Of the poems where the sounds of the words rather than the theme are the central focus there are some solid examples on display, including a number with Caribbean heritage which would work well with a class of children.  I had a very big soft spot, however, for a Scottish dialect poem “Dino’s Cafe” by Matthew Fitt which tells the tale of Dino working in his cafe;

“In a brichtly-coloured peenie

Dino redds up a Panini,

And he dichts doon aw the tables wi a cloot”

Poetry for children should be read aloud and this really benefits from this (Accent not essential as the words lead you to the correct sounds).  The food-based punning of Andrew Fusek Peters’  “Attack Of The Mutant Mangos” comes thick and fast and would have a class of children groaning with joy.  To calm things down I would suggest Benjamin Zephaniah’s “People Need People”, a rational, thought-provoking verse on the importance of having others around us.

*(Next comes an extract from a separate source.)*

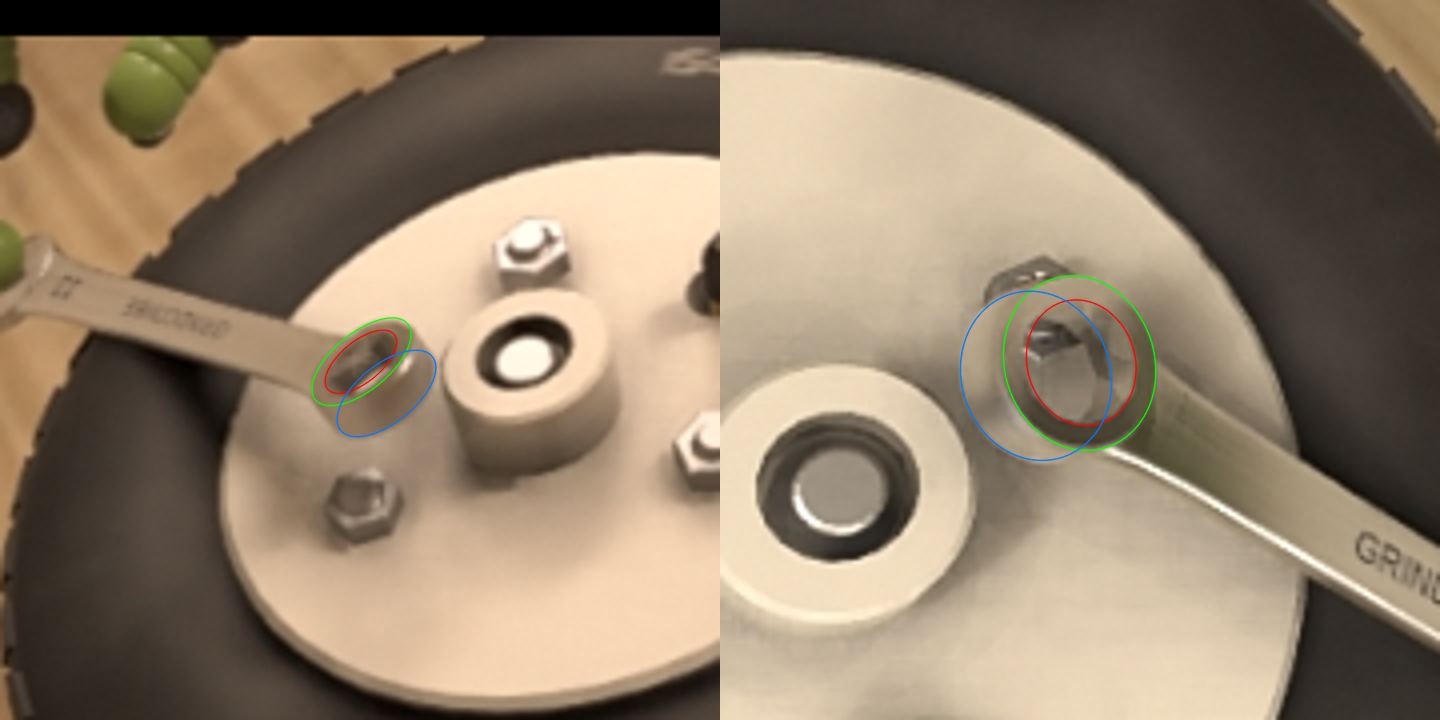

I’ve just picked out a handful of the poems as a taster for the whole book but I see what I’ve done and I’m going to air it before any criticism.  I haven’t mentioned any female poets.  There is a gender bias in the book anyway with, after a quick count, 16 of the 61 poets women and there are women poets of great calibre.  I really enjoyed the selections by Carol Ann Duffy, Dilys Rose and Coral Rumble, for example, but I’m also aware that on this occasion I found myself going back to re-read the poems by the men mentioned.  Is this some gender related thing in that I found when looking back to childhood it was the male poets that spoke most to me or is it just coincidence?  I don’t know and it’s probably best not to get stressed out about what is a highly readable, very entertaining selection of poems from the best of modern children’s poets.

fourstars

Michael Rosen’s A-Z was published by Puffin in 2009

Quick, Let’s Get Out Of Here – Michael Rosen (1983) – Kid-Lit Review

imagesYC433BKV                    quickThis for me is the greatest collection of children’s poems. My well-thumbed copy was always an essential part of my teaching equipment when I was teaching in Primary schools and it saved me many times during my career. How much I loved the enthusiasm that the children always had for these poems, especially the sequence of Eddie poems, which is what makes this collection stand out from the rest of Rosen’s work. In recent years these poems have added poignancy as Rosen’s son Eddie died from meningitis as a young man. This group of poems dotted throughout the book provides a memorial more vivid than baby photographs. “Eddie in Bed,” “Eddie & The Wallpaper”, “Eddie & The Nappy”, and “Eddie & The Birthday,” in particular are brilliant snapshots of life with a toddler. Poems that recall episodes in the poet’s past are full of the vitality of children’s language, something Rosen does so well, together with the tinge of guilt of recalling past ‘naughty moments’, which speaks directly to children hearing or reading these. “Washing Up”, “Chocolate Cake”, “The Watch”, “Go Kart” and “Gymnastics” take all adults back to their own childhoods and are superb examples of accessible poetry. I’d also like to single out a quieter poem, that when teaching I tended to overlook. “Platforms” is a sweet, mellow tale about waiting for a loved one and its inherent sense of anticipation, boredom and relief. In just a few lines Michael Rosen is able to encapsulate so much. You get a real blast of personal nostalgia just reading this. When teaching I was lucky enough to book Michael Rosen to come and talk to the pupils on a couple of occasions (at different schools) and children love this man. This book explains why.